“I love you like a brother, but I’m two seconds away from beating the shit out of you,” Josh fired back.
I stepped toward him. “No offense, but we both know how that fight would end, and I’ll finish you if it means I get to Sam. Grace kissed me. I didn’t kiss her back. You walked in at pretty much the worst possible second.”
“I don’t give a fuck if she tripped into your clothes and landed on your mouth, Masters. Sam was my friend long before you were.” He crossed his arms.
“Let him in, Josh,” Sam said quietly from inside her room.
“Can I hit him first?”
My eyes narrowed, but he looked unapologetic.
“No,” she responded. “Just let him in. I’ll be fine.”
“I’ll be downstairs,” he said to her, looking straight at me.
“I’m the guy who turned himself in with you for that fucking polar bear, Walker. You really think I’d hurt her like this on purpose?”
“I don’t care about the why, only that you did.” He stepped to the side, and I headed into her room.
She’d pulled down a suitcase and two large duffels onto the bed and was stuffing them with her clothes.
“Where are you going?”
“Away from you,” she answered, pulling another stack of clothes from the closet and shoving them into the suitcase, hangers and all.
“That was not what it looked like, and yes, I know how cliché that sounds.”
“You’re right, it is cliché. Then again so was walking in on you and your girlfriend. God, I’m so fucking stupid. I knew. I knew! And I still let it happen.”
“Stop, Samantha. Talk to me.”
She spun, the streaming tears only making the green of her eyes brighter. Misery was etched on every line of her face. “What is the point?”
“You can’t leave. Not like this.”
“Then how? Maybe the next time when I walk in to see your girlfriend wearing your sweater? Then your boxers? Your mouth?”
“She kissed me. I stopped it!”
She clapped. “Bravo. Extra points for stopping it after you obviously let her onto your lap and into your arms.”
Shit. She’s right. “You’re right. God, Sam. You’re right. I should have stopped her when she laid across my lap while I read to her. I should have told her about us right then.”
“I shouldn’t have asked you to wait,” she said, then pressed her lips together as more tears fell.
“We both made mistakes, and we handled this all wrong. Let me get her back to North Carolina, and we’ll figure this out between us.”
She shook her head. “There’s no us. We’re done.”
My breath rushed like I’d been punched. It hurt. Fuck, did it hurt. I blinked, half expecting to see Sam holding my ripped-out heart in her hand.
“I didn’t kiss her!”
“I believe you.”
My mouth opened and closed a couple times, unable to find the words. “Then what the hell are you doing?”

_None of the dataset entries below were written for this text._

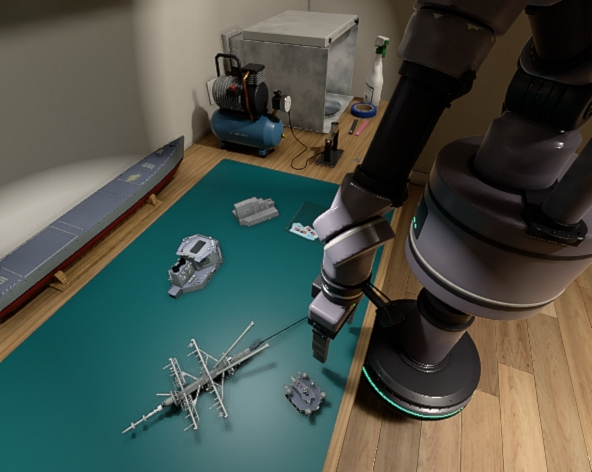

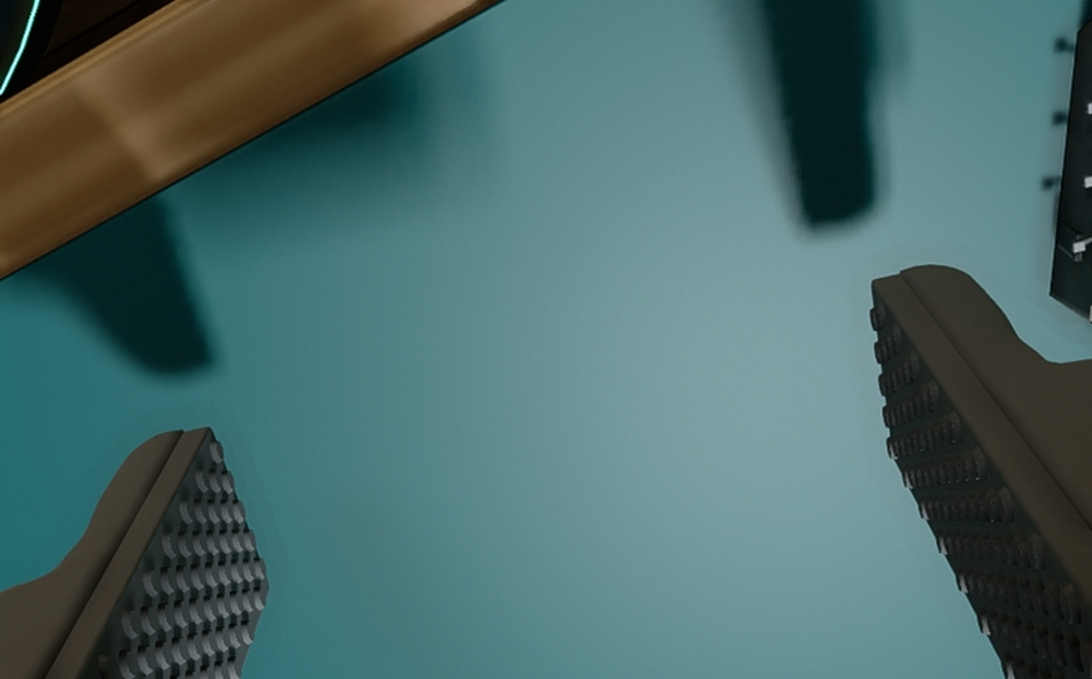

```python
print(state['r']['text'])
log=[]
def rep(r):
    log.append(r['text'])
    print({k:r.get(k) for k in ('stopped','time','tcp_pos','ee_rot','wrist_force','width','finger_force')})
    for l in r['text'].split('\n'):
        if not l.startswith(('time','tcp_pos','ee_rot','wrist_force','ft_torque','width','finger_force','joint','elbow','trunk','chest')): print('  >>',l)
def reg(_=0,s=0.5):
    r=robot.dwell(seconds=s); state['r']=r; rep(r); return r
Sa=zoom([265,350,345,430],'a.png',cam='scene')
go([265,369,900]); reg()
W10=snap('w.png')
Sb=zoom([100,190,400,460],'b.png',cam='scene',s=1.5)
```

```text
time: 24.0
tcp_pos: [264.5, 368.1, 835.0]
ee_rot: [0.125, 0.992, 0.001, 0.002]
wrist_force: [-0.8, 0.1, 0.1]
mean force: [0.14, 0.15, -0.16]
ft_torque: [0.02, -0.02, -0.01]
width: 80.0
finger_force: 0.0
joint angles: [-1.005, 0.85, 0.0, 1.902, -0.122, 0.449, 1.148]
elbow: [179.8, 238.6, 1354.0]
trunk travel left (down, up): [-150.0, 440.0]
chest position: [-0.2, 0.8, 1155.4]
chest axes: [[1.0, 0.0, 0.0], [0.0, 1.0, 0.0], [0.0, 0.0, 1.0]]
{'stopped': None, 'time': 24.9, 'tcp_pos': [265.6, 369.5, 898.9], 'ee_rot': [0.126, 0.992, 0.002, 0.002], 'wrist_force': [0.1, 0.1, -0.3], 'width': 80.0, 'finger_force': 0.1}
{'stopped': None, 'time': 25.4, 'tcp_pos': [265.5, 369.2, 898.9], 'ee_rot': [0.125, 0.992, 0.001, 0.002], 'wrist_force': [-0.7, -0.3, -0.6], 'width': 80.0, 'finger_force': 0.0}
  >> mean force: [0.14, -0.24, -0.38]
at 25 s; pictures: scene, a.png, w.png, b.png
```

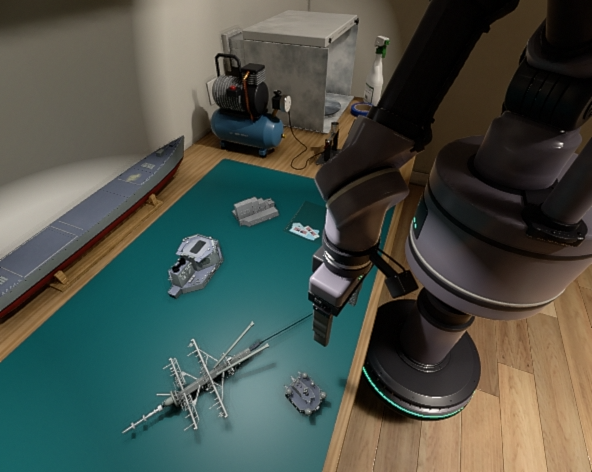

“Just because you didn’t kiss her today doesn’t mean it won’t happen. I’ve sat here for three days and watched you with her. You guys touch each other without noticing. Yesterday at dinner, she drank your sweet tea when hers was gone. You didn’t blink, just took a sip and put it back next to her plate!”
I tried to breathe. “I guess I fell into old habits.”
“And how long until you fall back into the habit of sleeping with her? You’ve loved her your whole life, you told me so.”
“I wouldn’t sleep with her. That would never happen.” I reached for Sam, and she stepped back, bumping into her dresser.
“Well, this morning I would have said that you’d never kiss her, either. And last week, I would have said that she wouldn’t be sleeping in your bed. Do you not see the progression? How stupid do I have to be to stay and watch this happen? Do I need to wait until you accidentally put a ring on her finger?” She let loose a self-deprecating laugh that I instantly loathed. “Then again, with my track record, a ring probably wouldn’t stop me. I’d still let you fuck me while your wife slept across the hall and you snuck out at sunrise.”